The Solid Waste Disposal Authority of Baldwin County, Alabama – one of the fastest-growing counties in the country – is investing in their solid waste and recycling collection operations with a new forward-thinking approach to cart management services. In an effort to achieve greater efficiency and improve customer service, The Solid Waste Disposal Authority of Baldwin County made the transition to National Cart Services (NCS) – a dedicated garbage cart management firm – effective October 1, 2025.
“Residents today expect the same level of speed and convenience they get from Amazon and other everyday service delivery providers,” says Terri Graham, CEO of the Solid Waste Disposal Authority of Baldwin County. “This service model is about meeting those expectations while preparing for what’s coming next in our industry. We realize cart management is a critical component of our operations. SWDA has seen a 42% growth in residential customers in the last 15 years. Ensuring we maintain exceptional customer service is critical to our mission. Allowing National Cart Services to partner with SWDA helps us diversify our operations and more strategically align our resources.”
Why Unbundling Matters
Since the introduction of plastic carts in the late 1980’s, waste collection and cart management typically have been bundled together and managed by the residential collection service provider. But NCS sees inherent flaws with this approach, as carts aren’t a hauler’s core business and often are not a high priority, so service and innovation potentially suffer.
By unbundling cart management and waste collection services, SWDA is ensuring it is focused on current operations and its newest mission – providing recycling services to all citizens in Baldwin County. Supporting the Baldwin County Commission’s Strategic Plan of Protecting our Natural Resources, SWDA was charged with constructing and operating a Material Recovery Facility, six (6) CHaRM sites (Center for Hard to Recycle Material) and providing curbside recycling to more than 80,000 Baldwin County residents. This new service opportunity for SWDA created the perfect opportunity for NCS to partner with SWDA and provide dedicated resources to cart management. Outsourcing non-core functions to specialized providers is how companies like Apple, which has never manufactured a smartphone, optimizes value for its customers.
But this shift is more than operational efficiency. It’s about treating carts as critical infrastructure: assets that need oversight, tracking, lifecycle planning, and a system designed to maximize their use.

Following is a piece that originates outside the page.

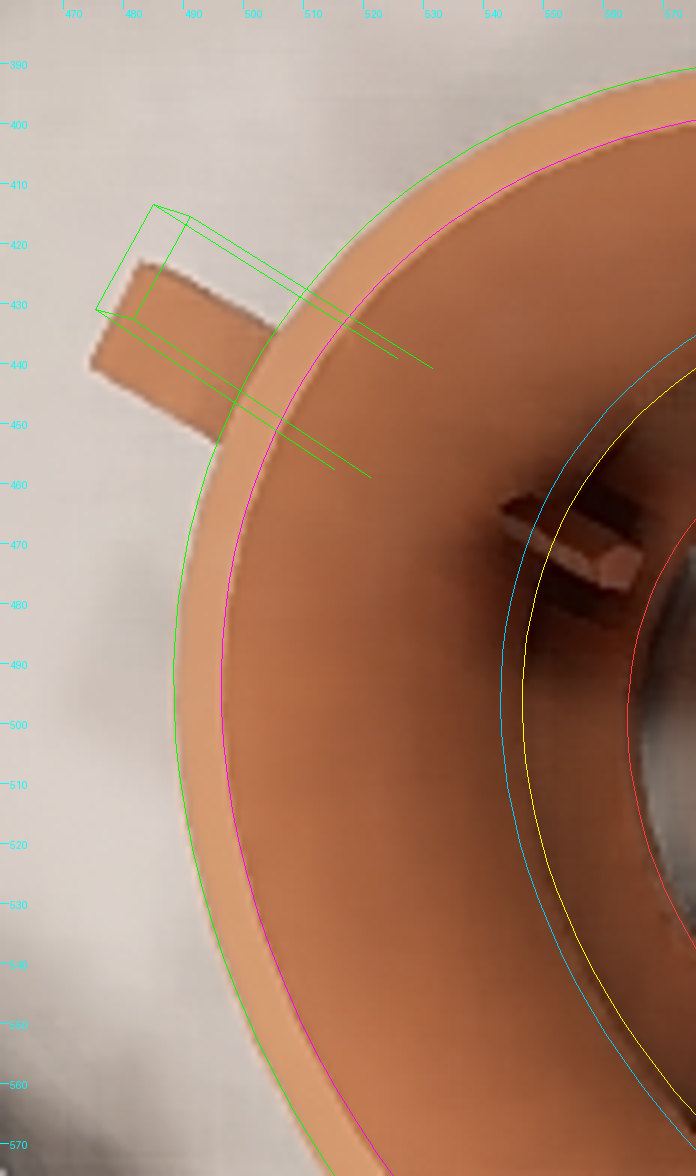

Leading the Industry Transformation
SWDA’s innovative approach is part of a larger trend redefining how municipalities including Ft. Worth, Texas and Hillsborough County, Florida think about solid waste and recycling collection operations. Communities and private haulers that embrace the new innovative and unbundled model not only deliver higher levels of customer service, but will also reduce costs in the face of rising cost pressures on collection and disposal expenses.

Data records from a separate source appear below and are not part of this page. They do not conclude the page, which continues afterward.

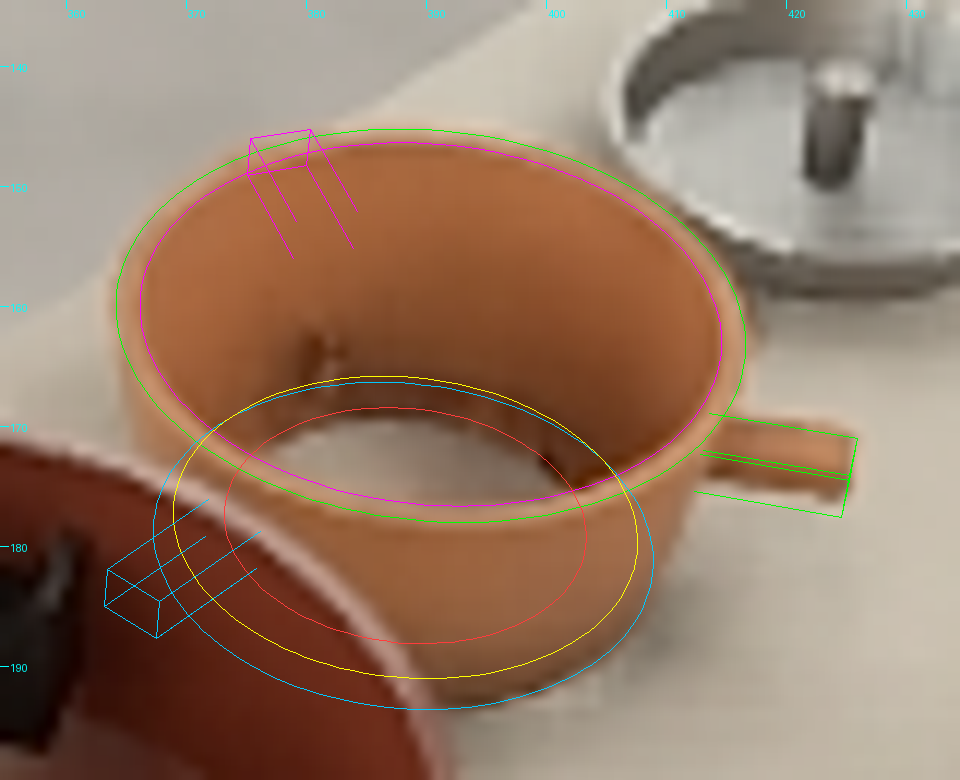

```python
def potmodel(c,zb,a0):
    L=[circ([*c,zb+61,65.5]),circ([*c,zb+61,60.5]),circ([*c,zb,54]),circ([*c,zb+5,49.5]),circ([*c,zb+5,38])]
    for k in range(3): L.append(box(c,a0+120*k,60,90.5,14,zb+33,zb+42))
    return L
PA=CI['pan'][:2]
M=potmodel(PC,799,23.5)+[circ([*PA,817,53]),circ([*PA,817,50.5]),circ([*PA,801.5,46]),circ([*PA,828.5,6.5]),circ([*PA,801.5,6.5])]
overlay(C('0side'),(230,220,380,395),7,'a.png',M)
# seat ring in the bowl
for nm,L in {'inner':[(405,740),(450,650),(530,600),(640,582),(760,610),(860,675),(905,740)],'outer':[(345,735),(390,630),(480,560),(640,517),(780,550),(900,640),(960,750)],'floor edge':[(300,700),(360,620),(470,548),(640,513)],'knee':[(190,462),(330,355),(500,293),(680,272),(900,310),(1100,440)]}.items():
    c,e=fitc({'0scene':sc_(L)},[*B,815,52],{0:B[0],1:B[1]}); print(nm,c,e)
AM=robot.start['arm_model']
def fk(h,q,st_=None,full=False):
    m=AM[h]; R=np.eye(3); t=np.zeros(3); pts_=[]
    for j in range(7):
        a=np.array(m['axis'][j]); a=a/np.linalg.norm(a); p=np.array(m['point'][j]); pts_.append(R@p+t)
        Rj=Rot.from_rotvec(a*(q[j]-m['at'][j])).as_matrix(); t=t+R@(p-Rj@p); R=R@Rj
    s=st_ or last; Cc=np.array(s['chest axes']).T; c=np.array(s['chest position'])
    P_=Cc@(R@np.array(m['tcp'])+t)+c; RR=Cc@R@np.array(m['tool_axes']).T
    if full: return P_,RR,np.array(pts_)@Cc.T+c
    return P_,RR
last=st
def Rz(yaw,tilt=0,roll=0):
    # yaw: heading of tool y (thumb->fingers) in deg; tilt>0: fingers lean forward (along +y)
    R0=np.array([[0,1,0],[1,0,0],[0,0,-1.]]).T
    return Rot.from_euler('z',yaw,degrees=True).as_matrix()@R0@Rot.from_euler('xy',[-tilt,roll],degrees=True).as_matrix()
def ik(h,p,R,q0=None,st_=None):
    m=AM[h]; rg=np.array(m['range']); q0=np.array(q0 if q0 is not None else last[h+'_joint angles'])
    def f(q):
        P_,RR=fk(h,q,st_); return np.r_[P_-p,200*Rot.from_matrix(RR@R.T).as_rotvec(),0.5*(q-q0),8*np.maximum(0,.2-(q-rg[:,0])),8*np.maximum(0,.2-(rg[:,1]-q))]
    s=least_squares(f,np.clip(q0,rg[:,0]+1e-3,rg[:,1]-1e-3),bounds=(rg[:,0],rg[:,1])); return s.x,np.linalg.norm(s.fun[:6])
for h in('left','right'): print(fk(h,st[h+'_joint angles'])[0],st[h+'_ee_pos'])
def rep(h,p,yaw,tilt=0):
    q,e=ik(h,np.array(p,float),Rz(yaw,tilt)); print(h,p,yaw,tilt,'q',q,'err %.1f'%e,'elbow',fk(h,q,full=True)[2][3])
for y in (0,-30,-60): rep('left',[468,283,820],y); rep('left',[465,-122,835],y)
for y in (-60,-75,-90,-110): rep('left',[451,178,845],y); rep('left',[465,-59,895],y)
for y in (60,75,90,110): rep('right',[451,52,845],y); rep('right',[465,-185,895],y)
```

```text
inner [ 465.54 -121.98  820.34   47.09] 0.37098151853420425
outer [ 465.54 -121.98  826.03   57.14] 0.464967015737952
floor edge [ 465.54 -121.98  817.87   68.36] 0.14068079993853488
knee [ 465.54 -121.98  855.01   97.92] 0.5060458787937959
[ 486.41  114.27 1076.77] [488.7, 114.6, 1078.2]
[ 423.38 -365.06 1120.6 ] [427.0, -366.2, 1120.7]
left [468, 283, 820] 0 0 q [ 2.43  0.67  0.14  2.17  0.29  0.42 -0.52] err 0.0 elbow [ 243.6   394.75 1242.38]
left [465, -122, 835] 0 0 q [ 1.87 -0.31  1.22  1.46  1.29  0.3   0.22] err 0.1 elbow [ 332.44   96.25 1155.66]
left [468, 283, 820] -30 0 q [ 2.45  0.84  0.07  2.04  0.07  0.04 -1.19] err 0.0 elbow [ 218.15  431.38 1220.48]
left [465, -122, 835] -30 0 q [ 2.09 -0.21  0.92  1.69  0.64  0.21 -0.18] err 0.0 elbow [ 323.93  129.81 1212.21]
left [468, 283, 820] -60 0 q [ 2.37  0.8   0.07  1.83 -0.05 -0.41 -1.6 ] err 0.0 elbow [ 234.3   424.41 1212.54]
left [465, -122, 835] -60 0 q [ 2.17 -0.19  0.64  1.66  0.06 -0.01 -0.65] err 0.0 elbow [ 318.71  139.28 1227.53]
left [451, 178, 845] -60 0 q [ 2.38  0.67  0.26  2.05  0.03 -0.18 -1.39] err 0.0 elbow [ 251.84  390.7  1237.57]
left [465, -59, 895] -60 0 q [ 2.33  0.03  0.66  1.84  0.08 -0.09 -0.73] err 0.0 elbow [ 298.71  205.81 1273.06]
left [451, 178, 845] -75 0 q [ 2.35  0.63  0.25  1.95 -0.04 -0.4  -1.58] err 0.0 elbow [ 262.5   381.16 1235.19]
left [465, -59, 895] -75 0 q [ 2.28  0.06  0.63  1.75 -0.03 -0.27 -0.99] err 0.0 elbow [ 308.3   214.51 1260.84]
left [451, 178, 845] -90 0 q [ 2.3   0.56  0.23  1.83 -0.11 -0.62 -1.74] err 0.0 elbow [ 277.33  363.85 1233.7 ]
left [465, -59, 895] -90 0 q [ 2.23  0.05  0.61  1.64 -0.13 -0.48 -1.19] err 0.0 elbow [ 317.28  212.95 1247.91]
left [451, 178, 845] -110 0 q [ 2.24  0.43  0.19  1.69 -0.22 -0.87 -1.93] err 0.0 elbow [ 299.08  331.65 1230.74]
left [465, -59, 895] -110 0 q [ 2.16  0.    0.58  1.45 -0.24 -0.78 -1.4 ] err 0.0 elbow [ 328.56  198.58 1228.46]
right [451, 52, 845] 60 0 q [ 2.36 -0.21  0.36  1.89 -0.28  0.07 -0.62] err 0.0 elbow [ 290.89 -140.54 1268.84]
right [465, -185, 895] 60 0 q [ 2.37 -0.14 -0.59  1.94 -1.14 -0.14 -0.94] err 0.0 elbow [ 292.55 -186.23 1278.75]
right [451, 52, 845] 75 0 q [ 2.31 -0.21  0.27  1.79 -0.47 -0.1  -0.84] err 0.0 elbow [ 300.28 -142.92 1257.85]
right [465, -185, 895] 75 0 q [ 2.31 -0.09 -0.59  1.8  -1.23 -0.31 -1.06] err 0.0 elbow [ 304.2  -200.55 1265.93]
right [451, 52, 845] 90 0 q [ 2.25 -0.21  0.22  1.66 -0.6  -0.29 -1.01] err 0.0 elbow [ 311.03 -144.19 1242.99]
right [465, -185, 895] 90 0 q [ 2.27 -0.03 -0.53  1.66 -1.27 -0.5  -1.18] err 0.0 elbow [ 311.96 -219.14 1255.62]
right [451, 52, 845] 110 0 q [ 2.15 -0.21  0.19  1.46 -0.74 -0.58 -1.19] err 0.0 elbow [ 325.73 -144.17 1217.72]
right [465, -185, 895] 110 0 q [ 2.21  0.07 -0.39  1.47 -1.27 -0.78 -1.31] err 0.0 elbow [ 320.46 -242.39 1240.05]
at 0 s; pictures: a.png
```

“In my opinion, this isn’t just a short term or one-off solution,” says Graham. “It’s the approach that will soon become the common practice in our industry. By taking this step today, SWDA is making sure we’re not reacting to change – we’re leading it.”
Preparing for Tomorrow’s Waste Streams
As recycling programs expand into separate food and yard waste streams and multi-stream recycling takes hold, the proliferation of carts will follow and the complexity of managing these assets will only grow. And at $60 for a 95-gallon cart, the costs of mismanagement quickly become unsustainable.
“Managing multiple cart types efficiently requires a dedicated system and a completely different operating model, not something bolted onto collection by default,” says Dave Piejak, President & CEO of NCS. “We’ve built NCS to manage this complexity today so that Baldwin County is ready for tomorrow.”